Ces remarques ne sont pas celles de l’équipe du site et ce texte n’engage que son auteur.

Bruno Jaffré


[Entretien] « Sous Damiba, on voulait effacer Sankara » : Luc D.

Huit ans après le lancement du projet, le Mémorial Thomas Sankara a vu sortir de terre un mausolée dédié au père de la Révolution burkinabè et à ses compagnons. Dans cet entretien exclusif à Libreinfo.net, Luc Damiba, Secrétaire général du Comité international du Mémorial Thomas Sankara (CIMTS), revient sur les combats menés dans l’ombre, les blocages politiques, les soutiens inattendus et l’ambition panafricaine d’un site devenu symbole de résistance, de mémoire et d’espoir pour l’Afrique.

 Propos recueillis par Hakim Hien

Libreinfo.net : Le 17 mai 2025, il y a eu l’inauguration du Mausolée Thomas Sankara et de ses douze compagnons. Dites-nous brièvement comment on en est arrivé à cette inauguration.

Luc Damiba : C’est un long parcours de combattant. Lorsque le Projet Mémorial Thomas Sankara a été officiellement lancé le 2 octobre 2016, beaucoup ne croyaient pas qu’il verrait réellement le jour. Certaines mauvaises langues disaient même que nous étions des rêveurs, vu le contexte politique et les enjeux géopolitiques du moment.

Heureusement, le projet a d’abord été porté à la fois par l’État et par la société civile, regroupée au sein du Comité International du Mémorial Thomas Sankara (CIMTS), une association reconnue par la suite d’utilité publique grâce au gouvernement du capitaine Ibrahim Traoré.

À un moment donné, l’État s’est quelque peu désengagé. Mais le CIMTS a maintenu la flamme allumée. Le projet a alors vivoté pendant un bon moment. Nous sommes même devenus, d’un point de vue moral, triplement orphelins. D’abord, le ministre Tahirou Barry, fervent défenseur du projet au sein du gouvernement de Roch Kaboré, a démissionné. Ensuite, notre président d’honneur, l’ancien président ghanéen Flt Lt Jerry John Rawlings, est décédé. Enfin, notre président, le colonel Pierre Ouédraogo, est lui aussi décédé.

Libreinfo.net : On était alors sous le président Roch Kaboré !

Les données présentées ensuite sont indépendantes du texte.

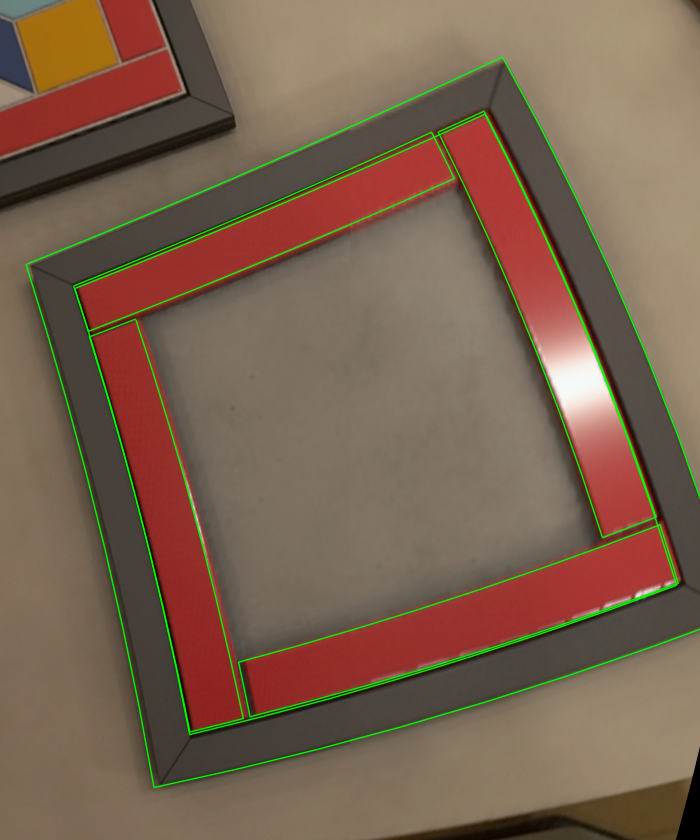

Luc Damiba : Oui, nous étions sous le président Roch Kaboré. Mais le blocage n’était peut-être pas de son fait. Le président Kaboré croyait sans doute au projet. Ce sont plutôt ses ministres successifs, après Tahirou Barry, qui ont été mal conseillés ou qui avaient leurs propres agendas, différents de celui d’honorer la mémoire de Thomas Sankara.

Par exemple, il y a eu à un moment donné un débat malsain visant à opposer le projet du Mémorial Thomas Sankara à celui du Panthéon proposé par Me Titinga Pacéré, sur le modèle français. Le Panthéon devait réunir tous ceux qui ont servi le pays. Nous n’étions pas contre cette idée, mais nous estimions que l’histoire de Sankara et de la Révolution Démocratique et Populaire méritait un traitement particulier, notamment à travers un mémorial dédié, pour permettre aux jeunes générations d’apprendre. Pas dans un Panthéon fourre-tout. Voilà les deux approches qui s’opposaient.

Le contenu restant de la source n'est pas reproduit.